Intel’s US$1 billion-plus, multi-year investment roadmap includes plans to invest US$800 million over the next five years to expand business operations in India. Investments will focus on expanding the research and development center in Bangalore in addition to marketing, education and community programs.
Citing the importance of venture capital investments in developing an IT nation, Barrett also announced the creation of the US$250 million Intel Capital India Technology Fund to help stimulate local technology innovation and growth. The investments will focus on Indian hardware and software companies to nurture technology development for local use. The fund will also selectively invest in technology-oriented service companies that target overseas markets.
Along with Intel’s investment of over US$700 million in India over the past 10 years, Intel Capital has provided funding to more than 40 companies in seven Indian cities since it started investing in 1998.
To grow its business operations in India, Intel will increase its development activities and staffing at the Intel India Development Center (IIDC) in Bangalore over the next five years. The IIDC focuses on hardware and software engineering for Intel products sold globally and has grown to 2,800 employees since it opened five years ago.
With its increased presence Intel also announced a program supporting local communities. The Volunteer Matching Grant Program encourages employees to volunteer in local schools. For every 20 hours an Intel employee volunteers at a school, US$50 will be donated to the institution by the Intel Foundation. Funded solely through donations from Intel, the foundation works to strengthen engineering and computer science education and increase participation in these fields by women and under-represented minorities, improve mathematics and science education for elementary and secondary students, and foster the effective use of computer technology in education.

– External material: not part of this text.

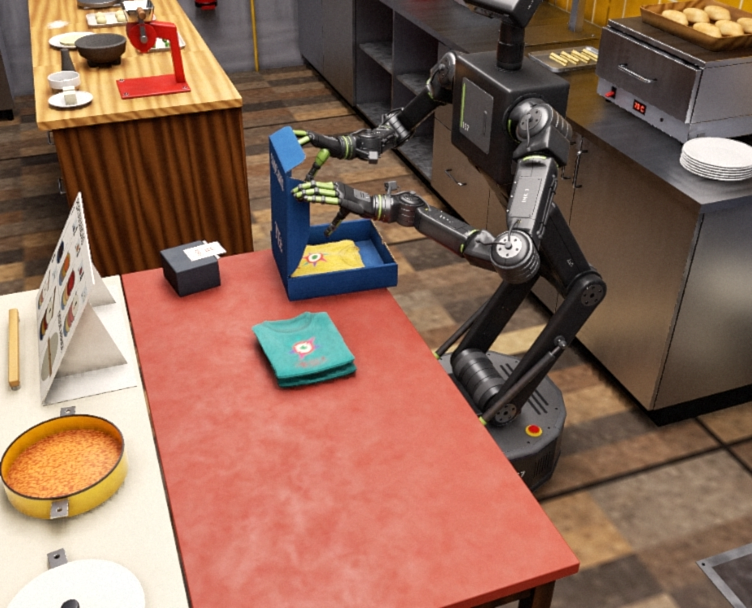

Intel will increase its efforts over the next three years to train teachers to use technology through the Intel Teach to the Future program. Over the next three years an additional 500,000 teachers will be trained, doubling the number of teachers that have completed the program over the past five years. Intel will also expand its after-school, community-based Intel Learn program to reach students in at least six states through more than 300 community centers.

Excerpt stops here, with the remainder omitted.